Он запинается, прикрыв глаза, и зарывается резкими движениями ладоней в свои волосы. От этого надетая старая кожанка на нем чуть задирается, показывается прикрепленная к плечу кобура с закрепленным в ней табельным. Константин представляет, как сильно и ему самому хотелось бы вытащить оружие и выстрелить промеж наглых бешеных глаз, и смягчается. Пробует сказать успокаивающе:

– Вань…

– Он был таким довольным, – хрипло продолжает Канаров, нахмурившись как от боли, – гордо говорил об этом и я не мог задушить его своими руками там же, понимаешь? Я сидел и слушал. И все эти дети... они стояли у меня перед глазами. 

Чужой голос срывается под конец фразы, смолкает, и наступает тишина. Встав из-за стола, Константин подходит к напарнику и касается ласково напряженных плеч, смотрит на зажмуренные веки. Кожанка, раньше бывшая впору, теперь на нем висит.

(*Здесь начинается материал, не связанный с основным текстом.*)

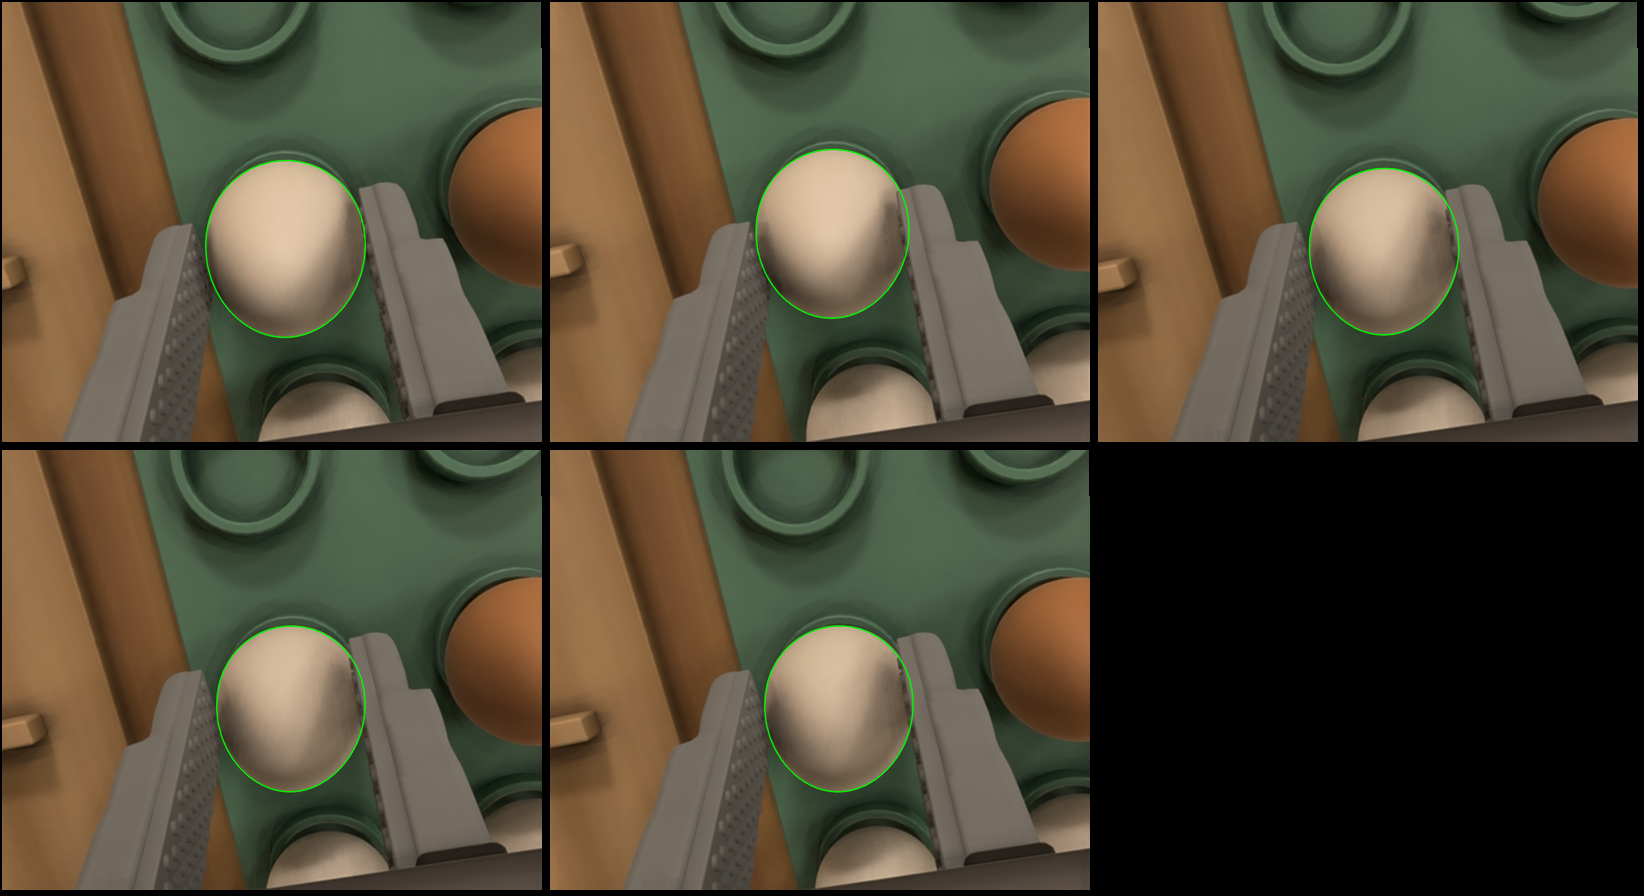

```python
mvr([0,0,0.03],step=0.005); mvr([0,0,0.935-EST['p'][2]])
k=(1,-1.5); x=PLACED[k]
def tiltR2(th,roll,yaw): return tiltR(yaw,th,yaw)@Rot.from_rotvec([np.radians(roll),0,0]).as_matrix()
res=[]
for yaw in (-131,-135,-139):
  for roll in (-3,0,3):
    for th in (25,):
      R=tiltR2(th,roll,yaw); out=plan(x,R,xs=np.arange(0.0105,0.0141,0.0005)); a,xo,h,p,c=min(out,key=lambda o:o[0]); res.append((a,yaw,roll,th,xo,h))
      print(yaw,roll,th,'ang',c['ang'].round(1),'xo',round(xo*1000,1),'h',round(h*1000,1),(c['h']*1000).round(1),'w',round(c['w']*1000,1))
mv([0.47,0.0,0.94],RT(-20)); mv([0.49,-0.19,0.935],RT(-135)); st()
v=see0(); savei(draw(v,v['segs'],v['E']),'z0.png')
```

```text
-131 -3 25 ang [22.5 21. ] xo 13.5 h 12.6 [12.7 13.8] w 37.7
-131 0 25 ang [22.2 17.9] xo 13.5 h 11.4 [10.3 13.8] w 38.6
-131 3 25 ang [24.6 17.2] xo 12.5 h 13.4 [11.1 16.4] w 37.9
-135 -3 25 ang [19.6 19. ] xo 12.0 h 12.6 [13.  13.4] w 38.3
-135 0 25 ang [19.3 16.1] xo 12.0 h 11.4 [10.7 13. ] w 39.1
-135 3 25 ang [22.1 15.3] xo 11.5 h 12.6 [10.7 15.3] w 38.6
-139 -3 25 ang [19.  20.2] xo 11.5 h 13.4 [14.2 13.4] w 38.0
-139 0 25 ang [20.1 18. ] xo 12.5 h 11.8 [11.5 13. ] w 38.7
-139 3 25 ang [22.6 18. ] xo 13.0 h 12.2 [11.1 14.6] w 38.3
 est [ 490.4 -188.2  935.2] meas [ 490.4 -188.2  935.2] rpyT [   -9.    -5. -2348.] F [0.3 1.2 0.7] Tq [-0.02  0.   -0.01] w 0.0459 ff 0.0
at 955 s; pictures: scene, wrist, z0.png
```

Еще бы, после стольких месяцев поиска и подобных разговоров. 

– Ты многое сделал, слышишь? – мягким тоном, поглаживая чужие плечи, – теперь, когда он заговорил, мы сможем навалить на него сполна. Прижать крепко, не выкрутится. Он за все ответит.

Ваня кивает рвано, опустив голову, и шумно выдыхает в попытке успокоиться. Костя может себе представить, что напарнику пришлось услышать – он помнит фото с места преступления. Кошмарное проявление человеческой жестокости. 

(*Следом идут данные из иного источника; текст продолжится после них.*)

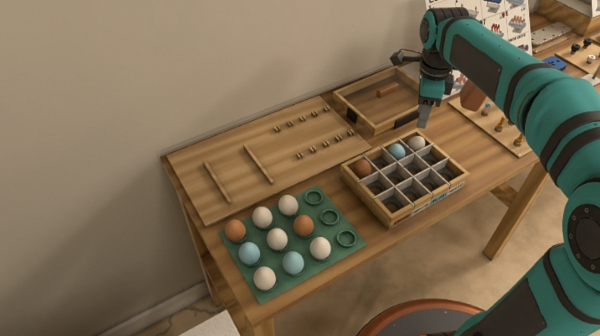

Сделав шаг ближе, Константин медленно, боясь спугнуть, кладет ладонь на чужой затылок и чуть склоняет так, чтобы Ваня мог уткнуться лбом ему в плечо. Канаров податливо делает это, ссутулившись, и снова выдыхает, щекоча потоком воздуха шею. Бубнит невнятно:

– Дашь закурить?..

Принявшись поглаживать осторожно чужие волосы, Константин отвечает ровно:

– Ты уверен, что хочешь этого? 

Молчание на несколько секунд. 

– Не уверен. 

И снова тишина. Постояв какое-то время с опущенными руками, Ваня несмело поднимает их и кладет на чужую спину в объятии. Они обнимались и раньше – быстрые приятельские прикосновения. Так, чтобы успевать почувствовать чужое дыхание, еще никогда. Продолжая рассеянно поглаживать мягкие волосы, Константин решает рискнуть и, повернув лицо, мягко касается губами чужого виска. Движение на грани: чуть что, можно списать на попытку дружеского утешения. 

Ваня же, едва-едва расслабившийся, напрягается снова. Отстраняется, смотрит как-то странно подозрительно и спрашивает:

– Ты зачем это сделал? 

Чувствуя, как от тут же возникшего тяжелого напряжения в небольшом кабинете затрещал воздух, Константин сглатывает и отвечает вопросом на вопрос:

– Не понравилось? 

Ваня удивленно моргает. 

– Чт… Дело не в-... – с довольством где-то внутри Константин наблюдает, как по чужой шее принимается ползти румянец (боги, как он по нему скучал), – ладно, забей, эм, все нормально. Ничего. Мне пора. 

Канаров собирается было уйти и поворачивается, но Костя ловит его за запястье останавливая. 

– Тебе понравилось? – чужое запястье в хватке каменеет, – а хотел бы настоящий поцелуй? 

– Костя… 

– Что? Если нет, так и скажи. Я просто предлагаю, Вань. Прости, если тебя задевает такой интерес. 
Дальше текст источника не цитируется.